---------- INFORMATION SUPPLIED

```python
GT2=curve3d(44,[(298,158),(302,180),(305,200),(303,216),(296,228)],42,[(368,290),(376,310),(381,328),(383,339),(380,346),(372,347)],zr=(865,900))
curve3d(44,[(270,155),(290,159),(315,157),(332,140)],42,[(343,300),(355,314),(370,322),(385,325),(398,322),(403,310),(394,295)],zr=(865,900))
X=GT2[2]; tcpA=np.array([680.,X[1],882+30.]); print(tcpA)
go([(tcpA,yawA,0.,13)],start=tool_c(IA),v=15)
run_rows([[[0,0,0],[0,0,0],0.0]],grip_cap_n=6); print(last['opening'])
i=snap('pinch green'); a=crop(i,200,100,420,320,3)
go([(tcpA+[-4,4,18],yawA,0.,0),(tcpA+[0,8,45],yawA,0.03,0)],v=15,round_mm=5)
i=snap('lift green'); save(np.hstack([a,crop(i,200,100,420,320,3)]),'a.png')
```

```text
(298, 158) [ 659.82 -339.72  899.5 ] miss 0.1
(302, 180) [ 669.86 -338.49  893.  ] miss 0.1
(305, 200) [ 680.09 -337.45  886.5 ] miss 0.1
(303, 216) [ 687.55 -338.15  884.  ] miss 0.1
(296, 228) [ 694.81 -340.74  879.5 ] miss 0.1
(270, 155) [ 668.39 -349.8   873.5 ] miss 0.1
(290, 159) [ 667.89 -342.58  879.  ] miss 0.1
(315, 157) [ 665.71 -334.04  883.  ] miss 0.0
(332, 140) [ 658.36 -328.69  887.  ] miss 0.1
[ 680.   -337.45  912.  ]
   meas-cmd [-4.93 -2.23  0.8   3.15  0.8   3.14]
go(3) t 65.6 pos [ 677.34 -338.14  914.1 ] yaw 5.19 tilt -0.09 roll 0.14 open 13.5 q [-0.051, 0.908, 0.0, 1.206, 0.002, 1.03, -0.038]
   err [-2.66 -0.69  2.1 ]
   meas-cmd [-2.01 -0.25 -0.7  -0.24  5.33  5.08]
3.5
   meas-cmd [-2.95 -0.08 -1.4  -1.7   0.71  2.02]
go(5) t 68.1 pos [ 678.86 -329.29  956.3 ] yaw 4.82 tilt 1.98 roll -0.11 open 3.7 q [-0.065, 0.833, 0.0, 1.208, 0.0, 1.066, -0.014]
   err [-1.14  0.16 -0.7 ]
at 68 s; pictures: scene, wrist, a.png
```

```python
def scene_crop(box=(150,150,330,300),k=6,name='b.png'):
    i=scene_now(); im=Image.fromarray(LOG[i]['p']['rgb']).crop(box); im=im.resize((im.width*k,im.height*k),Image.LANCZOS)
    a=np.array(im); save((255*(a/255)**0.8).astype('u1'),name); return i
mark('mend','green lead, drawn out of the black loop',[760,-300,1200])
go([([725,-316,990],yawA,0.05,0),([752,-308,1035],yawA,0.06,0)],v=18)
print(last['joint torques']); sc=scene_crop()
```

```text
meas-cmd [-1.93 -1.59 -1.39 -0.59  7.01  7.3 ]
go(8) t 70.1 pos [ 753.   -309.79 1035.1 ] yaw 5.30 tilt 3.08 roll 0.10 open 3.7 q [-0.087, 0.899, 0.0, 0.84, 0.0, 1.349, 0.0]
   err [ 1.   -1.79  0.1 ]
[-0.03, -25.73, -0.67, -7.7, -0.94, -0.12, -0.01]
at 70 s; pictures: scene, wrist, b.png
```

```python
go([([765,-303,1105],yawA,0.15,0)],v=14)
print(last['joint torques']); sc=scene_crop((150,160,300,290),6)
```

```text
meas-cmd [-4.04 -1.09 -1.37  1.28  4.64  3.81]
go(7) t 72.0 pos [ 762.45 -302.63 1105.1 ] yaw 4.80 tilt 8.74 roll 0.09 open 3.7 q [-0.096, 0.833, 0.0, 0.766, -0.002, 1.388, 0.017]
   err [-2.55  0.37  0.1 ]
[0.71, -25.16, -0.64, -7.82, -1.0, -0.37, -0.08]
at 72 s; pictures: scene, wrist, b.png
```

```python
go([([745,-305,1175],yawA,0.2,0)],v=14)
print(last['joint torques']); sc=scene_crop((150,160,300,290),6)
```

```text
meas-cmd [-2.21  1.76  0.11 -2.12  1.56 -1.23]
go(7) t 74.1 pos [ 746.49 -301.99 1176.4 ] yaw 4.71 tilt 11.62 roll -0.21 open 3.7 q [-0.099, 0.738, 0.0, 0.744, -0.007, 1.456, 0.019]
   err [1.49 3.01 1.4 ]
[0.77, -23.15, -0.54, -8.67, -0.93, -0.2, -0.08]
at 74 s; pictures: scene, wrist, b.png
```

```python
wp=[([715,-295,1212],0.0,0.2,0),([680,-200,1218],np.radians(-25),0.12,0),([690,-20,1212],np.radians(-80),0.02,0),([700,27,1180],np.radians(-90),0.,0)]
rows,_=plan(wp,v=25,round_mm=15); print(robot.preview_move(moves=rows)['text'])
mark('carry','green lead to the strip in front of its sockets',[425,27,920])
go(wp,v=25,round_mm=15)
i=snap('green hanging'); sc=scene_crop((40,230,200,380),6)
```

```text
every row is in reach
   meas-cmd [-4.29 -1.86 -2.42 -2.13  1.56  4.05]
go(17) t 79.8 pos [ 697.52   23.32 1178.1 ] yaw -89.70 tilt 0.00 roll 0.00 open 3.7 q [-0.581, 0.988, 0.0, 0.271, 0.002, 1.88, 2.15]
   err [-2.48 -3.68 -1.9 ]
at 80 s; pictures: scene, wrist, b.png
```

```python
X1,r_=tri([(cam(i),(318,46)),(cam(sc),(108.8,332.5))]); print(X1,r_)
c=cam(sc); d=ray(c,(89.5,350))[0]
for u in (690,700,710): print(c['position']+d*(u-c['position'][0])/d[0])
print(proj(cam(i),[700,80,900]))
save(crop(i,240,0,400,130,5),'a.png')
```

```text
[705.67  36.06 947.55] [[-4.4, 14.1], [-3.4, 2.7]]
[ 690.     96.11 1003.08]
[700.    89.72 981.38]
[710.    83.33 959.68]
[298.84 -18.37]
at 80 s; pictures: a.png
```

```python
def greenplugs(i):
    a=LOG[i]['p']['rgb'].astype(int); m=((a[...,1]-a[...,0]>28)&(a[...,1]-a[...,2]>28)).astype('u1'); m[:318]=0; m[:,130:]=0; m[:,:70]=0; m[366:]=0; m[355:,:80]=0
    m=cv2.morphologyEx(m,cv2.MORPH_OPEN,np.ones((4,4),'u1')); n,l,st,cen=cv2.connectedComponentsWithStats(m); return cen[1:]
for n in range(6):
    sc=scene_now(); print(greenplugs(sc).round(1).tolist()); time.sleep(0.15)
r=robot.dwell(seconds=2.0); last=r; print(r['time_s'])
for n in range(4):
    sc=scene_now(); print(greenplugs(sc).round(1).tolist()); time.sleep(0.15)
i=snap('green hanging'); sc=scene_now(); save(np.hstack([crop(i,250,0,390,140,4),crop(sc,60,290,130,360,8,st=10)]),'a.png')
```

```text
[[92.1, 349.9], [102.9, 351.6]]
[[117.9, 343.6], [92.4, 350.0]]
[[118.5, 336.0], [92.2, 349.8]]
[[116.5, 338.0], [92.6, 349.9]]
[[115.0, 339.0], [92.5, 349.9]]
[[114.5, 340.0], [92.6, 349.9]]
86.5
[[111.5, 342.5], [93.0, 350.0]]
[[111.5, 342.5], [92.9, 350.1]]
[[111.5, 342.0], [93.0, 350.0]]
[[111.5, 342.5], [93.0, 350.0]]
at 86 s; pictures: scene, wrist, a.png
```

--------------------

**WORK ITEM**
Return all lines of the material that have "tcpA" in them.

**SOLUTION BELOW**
X=GT2[2]; tcpA=np.array([680.,X[1],882+30.]); print(tcpA)
go([(tcpA,yawA,0.,13)],start=tool_c(IA),v=15)
go([(tcpA+[-4,4,18],yawA,0.,0),(tcpA+[0,8,45],yawA,0.03,0)],v=15,round_mm=5)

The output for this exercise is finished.